JAKARTA – Menteri Badan Usaha Milik Negara (BUMN) Erick Thohir membuka pernyataan masalah status Kaharuddin Djenod Daeng Manyambeang yang digunakan menduduki dua kedudukan sekaligus, yakni Wakil Kepala Badan Pengelola Penyertaan Modal Daya Anagata Nusantara ( BP Danantara ) kemudian Direktur Utama PT PAL Indonesia (Persero).
Selaku pemegang saham PAL Indonesia, Erick mengatakan Kementerian BUMN akan melaksanakan Rapat Umum Pemegang Saham (RUPS), sehingga pergantian majelis direksi lalu komisaris diadakan di forum itu.
Soal Kaharuddin akan datang dicopot sebagai Direktur Utama PAL pada waktu RUPS, Erick Thohir enggan menjawab. Justru beliau menegaskan, bahwa inovasi bos PAL Indonesia harus dikoordinasikan dengan Menteri Perlindungan (Menhan), Sjafrie Sjamsoeddin.
“Biasanya kalau untuk bidang pertahanan nanti kita koordinasi dengan Menteri Pertahanan, tapi menghadapi instruksi bapak Presiden, itu terus-menerus begitu,” ujar Erick Thohir pada waktu ditemui di area Gedung Kementerian BUMN, Selasa (19/11/2024).
Kaharuddin menjabat sebagai Direktur Utama PAL Indonesia sejak April 2021 lalu hingga ketika ini.
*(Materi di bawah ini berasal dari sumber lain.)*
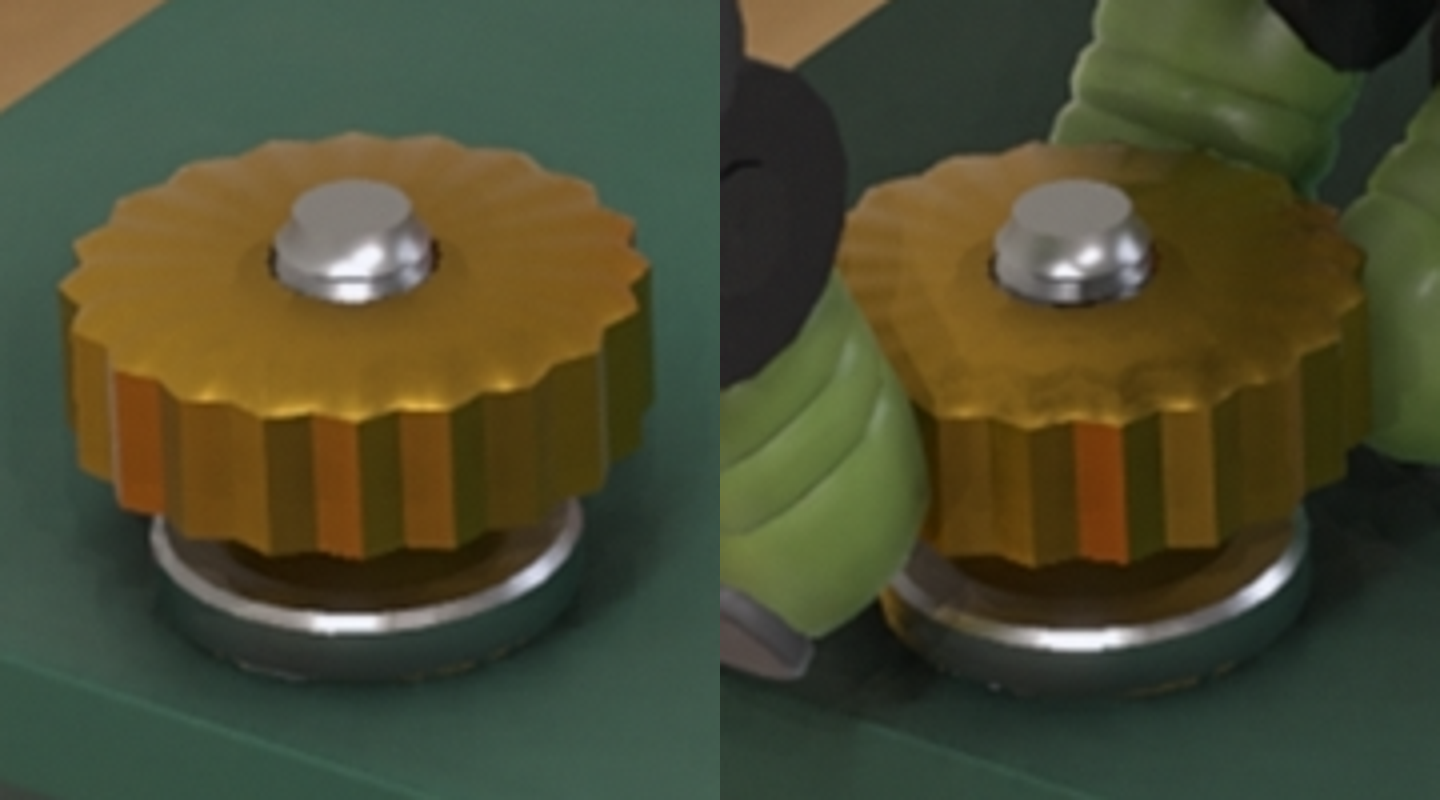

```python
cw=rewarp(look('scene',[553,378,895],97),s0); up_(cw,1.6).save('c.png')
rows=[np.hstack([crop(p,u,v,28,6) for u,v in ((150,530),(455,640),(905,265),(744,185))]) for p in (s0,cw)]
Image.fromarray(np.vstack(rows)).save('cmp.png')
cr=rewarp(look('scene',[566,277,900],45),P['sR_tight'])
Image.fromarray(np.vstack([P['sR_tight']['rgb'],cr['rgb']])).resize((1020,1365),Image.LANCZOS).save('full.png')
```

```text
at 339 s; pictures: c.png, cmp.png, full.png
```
Sementara jabatan Wakil Kepala BP Danantara mulai diemban pada Oktober tahun ini. Letak Wakil Kepala BP Danantara ditunjuk dengan segera oleh Presiden Prabowo Subianto.
Untuk diketahui, PAL Indonesia merupakan BUMN yang mana fokus di dalam galangan kapal. Perusahaan dipercaya mendirikan serta rancang-bangun kapal konflik lalu kapal niaga.
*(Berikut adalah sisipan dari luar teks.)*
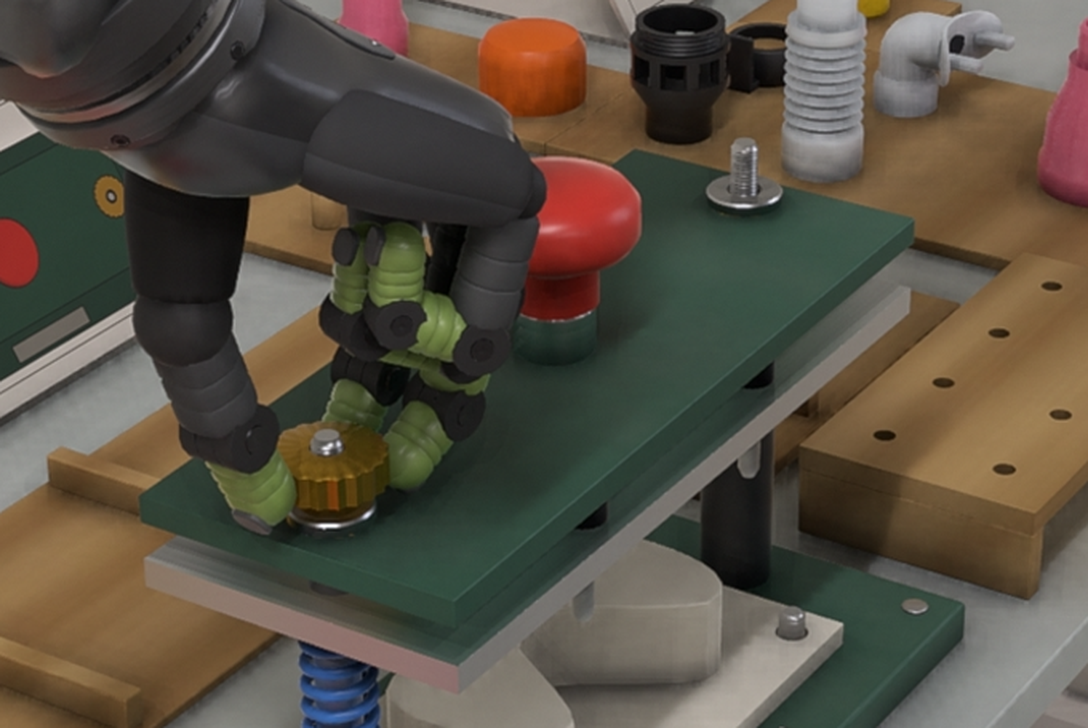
Selain itu juga, maintenance, repair, and overhaul (MRO) kapal selam, MRO kapal perang, kapal niaga, hasil kemaritiman, general engineering item energi lalu elektrifikasi, juga technology development.
Sementara BP Danantara diproyeksikan menjadi BUMN. Badan baru ini menjadi kaki tangan Presiden untuk mengurus penanaman modal lalu manajemen aset non APBN.